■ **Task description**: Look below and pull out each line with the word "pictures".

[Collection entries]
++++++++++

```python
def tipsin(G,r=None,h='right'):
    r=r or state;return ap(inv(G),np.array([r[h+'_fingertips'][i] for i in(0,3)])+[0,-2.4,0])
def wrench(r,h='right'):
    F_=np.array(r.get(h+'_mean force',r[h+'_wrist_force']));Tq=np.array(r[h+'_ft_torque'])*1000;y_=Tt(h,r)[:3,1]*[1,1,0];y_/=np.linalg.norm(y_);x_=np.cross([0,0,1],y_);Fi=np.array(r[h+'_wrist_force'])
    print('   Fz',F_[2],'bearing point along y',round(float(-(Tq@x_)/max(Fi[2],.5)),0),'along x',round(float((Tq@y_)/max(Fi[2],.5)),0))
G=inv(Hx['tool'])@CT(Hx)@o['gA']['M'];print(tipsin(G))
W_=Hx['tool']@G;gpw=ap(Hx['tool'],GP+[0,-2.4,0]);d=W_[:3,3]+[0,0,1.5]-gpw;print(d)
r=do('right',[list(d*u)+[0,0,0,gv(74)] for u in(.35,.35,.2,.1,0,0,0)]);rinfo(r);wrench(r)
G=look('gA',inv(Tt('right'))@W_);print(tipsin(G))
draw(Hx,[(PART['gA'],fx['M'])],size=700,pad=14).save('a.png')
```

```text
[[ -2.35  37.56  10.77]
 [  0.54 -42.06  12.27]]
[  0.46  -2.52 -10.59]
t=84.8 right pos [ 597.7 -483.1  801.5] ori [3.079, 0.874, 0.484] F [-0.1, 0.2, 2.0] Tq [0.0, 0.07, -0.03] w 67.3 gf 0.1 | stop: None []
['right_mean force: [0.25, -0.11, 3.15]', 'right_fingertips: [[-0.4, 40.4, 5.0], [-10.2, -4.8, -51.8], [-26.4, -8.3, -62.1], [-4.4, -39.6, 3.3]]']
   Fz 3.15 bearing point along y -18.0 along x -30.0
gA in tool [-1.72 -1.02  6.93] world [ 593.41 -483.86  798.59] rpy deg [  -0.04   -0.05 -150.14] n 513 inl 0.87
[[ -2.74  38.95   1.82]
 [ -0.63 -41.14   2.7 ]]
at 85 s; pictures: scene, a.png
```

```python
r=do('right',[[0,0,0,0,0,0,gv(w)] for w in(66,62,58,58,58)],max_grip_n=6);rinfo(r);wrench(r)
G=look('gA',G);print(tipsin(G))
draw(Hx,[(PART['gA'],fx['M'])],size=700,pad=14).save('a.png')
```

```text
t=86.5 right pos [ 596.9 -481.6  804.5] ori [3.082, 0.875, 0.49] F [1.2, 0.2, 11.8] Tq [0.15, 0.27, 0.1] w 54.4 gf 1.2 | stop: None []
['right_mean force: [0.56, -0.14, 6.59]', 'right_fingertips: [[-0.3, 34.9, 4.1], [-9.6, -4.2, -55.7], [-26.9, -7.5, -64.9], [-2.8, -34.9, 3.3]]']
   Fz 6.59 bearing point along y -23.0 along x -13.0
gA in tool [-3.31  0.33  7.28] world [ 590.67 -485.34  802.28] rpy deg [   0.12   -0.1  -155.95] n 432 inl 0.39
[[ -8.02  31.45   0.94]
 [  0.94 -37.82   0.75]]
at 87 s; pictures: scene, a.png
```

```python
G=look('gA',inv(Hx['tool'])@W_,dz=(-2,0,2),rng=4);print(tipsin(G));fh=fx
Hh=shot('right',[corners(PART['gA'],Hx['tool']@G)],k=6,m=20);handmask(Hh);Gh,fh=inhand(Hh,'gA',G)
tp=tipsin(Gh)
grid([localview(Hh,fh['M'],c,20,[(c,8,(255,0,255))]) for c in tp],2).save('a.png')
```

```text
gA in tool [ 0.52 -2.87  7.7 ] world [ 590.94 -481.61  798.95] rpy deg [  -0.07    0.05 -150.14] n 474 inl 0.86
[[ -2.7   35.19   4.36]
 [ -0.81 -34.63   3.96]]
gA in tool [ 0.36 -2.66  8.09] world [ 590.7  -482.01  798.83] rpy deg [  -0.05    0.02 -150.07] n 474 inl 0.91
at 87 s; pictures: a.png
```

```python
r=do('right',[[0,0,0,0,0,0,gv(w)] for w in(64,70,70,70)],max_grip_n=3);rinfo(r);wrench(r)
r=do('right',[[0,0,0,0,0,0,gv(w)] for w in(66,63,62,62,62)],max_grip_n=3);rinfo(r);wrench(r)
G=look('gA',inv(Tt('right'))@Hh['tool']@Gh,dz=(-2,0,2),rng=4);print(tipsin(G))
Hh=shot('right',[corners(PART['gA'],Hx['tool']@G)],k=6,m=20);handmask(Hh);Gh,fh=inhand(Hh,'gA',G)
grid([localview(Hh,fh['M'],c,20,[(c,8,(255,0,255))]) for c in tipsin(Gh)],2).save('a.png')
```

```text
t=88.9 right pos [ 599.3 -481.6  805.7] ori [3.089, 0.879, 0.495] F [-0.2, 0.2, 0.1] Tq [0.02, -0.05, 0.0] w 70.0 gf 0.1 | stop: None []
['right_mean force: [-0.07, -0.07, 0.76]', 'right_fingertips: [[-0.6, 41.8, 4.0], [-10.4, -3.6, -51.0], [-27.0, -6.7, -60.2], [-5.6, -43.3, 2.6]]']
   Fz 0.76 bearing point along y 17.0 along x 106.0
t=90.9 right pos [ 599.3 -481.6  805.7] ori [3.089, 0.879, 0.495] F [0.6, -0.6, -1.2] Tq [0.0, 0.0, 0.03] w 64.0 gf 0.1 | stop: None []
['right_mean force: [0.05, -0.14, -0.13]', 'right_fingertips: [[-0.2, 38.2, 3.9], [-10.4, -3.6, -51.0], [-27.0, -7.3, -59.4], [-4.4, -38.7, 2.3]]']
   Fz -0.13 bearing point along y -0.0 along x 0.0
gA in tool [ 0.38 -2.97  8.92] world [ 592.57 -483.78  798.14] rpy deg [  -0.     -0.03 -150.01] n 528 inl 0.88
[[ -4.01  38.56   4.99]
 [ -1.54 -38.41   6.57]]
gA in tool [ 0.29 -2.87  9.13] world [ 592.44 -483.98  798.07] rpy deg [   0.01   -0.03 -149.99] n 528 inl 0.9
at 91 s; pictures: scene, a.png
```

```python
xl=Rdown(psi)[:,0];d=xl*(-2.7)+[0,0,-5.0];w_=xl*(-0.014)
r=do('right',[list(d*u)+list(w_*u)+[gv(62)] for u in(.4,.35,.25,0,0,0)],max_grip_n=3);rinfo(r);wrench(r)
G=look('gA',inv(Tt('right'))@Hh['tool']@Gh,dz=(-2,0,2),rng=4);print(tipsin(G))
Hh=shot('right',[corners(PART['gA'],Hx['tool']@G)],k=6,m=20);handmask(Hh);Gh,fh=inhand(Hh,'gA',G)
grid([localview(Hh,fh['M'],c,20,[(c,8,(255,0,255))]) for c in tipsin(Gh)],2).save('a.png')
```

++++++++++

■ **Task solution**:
at 85 s; pictures: scene, a.png
at 87 s; pictures: scene, a.png
at 87 s; pictures: a.png
at 91 s; pictures: scene, a.png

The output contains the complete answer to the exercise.